Natasha Smirnoff

Natasha Smirnoff
Name: Natasha Smirnoff

Bands worked with: Marty O’Reilly & the Old Soul Orchestra

FEMMUSIC:  How did you become a tour manager? 

NS: About 3 summers ago, my former boyfriend and I had very recently gone through a pretty serious loss. We became interested in only the most genuine things in life. In our search, we stumbled upon this band at a small festival and they blew our minds. The way these guys played with all their heart and soul had us following them up and down the west coast. Marty O’Reilly & the Old Soul Orchestra was a household name for us and all our friends were sick of it. (Until one by one they would come to a show and hop on board the crazy train with us.) About a year in, they planned a UK tour and I saw it as an opportunity to adventure in a different country with a purpose. I’m a massage therapist and just really buckled down to afford a flight, my man stayed home at his regular job, and I headed off to the UK. I mainly took busses to each gig (separate from the band), but our lives all began to meld together. I helped out as much as I could in trade for a floor to sleep on most nights. It was 2 months of music and hard travel and by the end of it, we had become a team. It all happened pretty organically. I wasn’t there searching for a job or to even to be included in any way. I was just there because the music is what I love, the travel is what makes me feel alive.

FEMMUSIC:  What are the biggest challenges of being a tour manager?

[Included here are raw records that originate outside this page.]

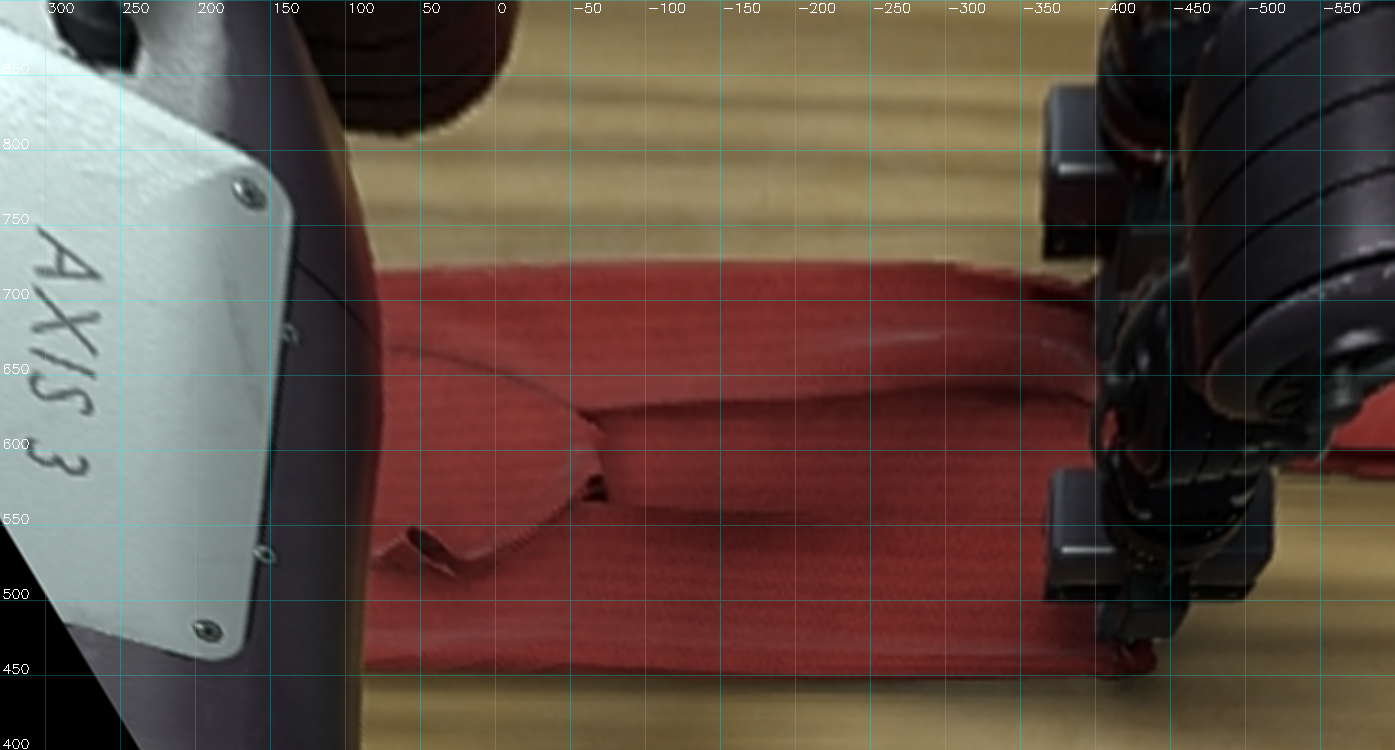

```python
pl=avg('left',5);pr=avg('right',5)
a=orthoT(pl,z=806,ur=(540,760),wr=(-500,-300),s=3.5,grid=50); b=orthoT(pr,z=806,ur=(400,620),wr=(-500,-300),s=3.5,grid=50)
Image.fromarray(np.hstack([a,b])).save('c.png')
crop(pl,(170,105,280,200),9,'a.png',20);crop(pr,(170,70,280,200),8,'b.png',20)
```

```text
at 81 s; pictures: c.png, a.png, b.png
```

NS: There is the Job and there is the Road:

I was a new TM working for a new band. The hardest thing was figuring out what my job actually was, funny as that sounds. Then it was knowing how to be prepared. It takes some serious ESP. Now I find that my main concern is staying relaxed. As long as I’m prepared for anything, organized in my knowledge, and relaxed, all will go smoothly. Even when it inevitably won’t. 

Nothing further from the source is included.